Something as simple as a blood test could now be used to asses your risk of having a heart attack in the next five years.
The study by Imperial College London and University College London revealed that measuring the levels of antibodies in the blood can become a key marker in predicting how well-prepared a person's body is for protecting against a heart attack.
The antibody lgG is the most common in the body and is used to protect against bacterial and viral infections.
Measuring this antibody is relatively cheap which means that in the future it could become far easier for clinicians to more accurately determine a person's risk of having a heart attack.
Coronary heart disease is the UK's single biggest killer and the leading cause of death in the world. 70,000 people in the UK die each year from the disease.
This study is the first time that researchers have been able to pair a strong immune system to the body's ability to prevent a heart attack.
Dr Ramzi Khamis, consultant cardiologist and Independent Clinical Research Fellow at the National Heart and Lung Institute, Imperial College London, said: “Linking a stronger, more robust immune system to protection from heart attacks is a really exciting finding."
“We hope that we can use this new finding to study the factors that lead some people to have an immune system that helps protect from heart attacks, while others don’t. We also hope to explore ways of strengthening the immune system to aid in protecting from heart disease.”
This could mean that some people who had previously been considered at high-risk of a heart attack actually already have the immune system in place to protect them.

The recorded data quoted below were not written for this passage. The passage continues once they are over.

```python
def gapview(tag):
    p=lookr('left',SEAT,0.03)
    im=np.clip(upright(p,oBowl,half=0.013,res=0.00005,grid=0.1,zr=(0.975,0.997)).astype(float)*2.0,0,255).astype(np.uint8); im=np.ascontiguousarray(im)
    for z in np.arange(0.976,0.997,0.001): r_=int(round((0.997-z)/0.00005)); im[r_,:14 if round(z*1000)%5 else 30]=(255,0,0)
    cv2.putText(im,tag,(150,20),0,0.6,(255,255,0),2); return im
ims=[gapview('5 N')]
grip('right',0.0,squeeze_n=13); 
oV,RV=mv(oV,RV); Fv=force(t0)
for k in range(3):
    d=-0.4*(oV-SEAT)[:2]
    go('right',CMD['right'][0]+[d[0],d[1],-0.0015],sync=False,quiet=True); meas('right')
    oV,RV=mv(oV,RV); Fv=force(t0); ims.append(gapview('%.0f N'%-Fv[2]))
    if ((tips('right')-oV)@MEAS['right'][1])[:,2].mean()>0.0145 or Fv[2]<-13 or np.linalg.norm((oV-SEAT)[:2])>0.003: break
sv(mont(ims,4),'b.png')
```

Professor Jeremy Pearson, Associate Medical Director at the British Heart Foundation, which helped fund the research, said: “Whether measurement of IgG will become a valuable tool for improving prediction of heart attack needs more investigation, but this well-designed study does provide further evidence for the role of the immune system in heart disease and the protective effects of IgG."
“Heart attacks devastate thousands of families across the UK each year and research like this is vital to improving diagnosis so doctors are able to act fast and try to prevent a potentially deadly incident.”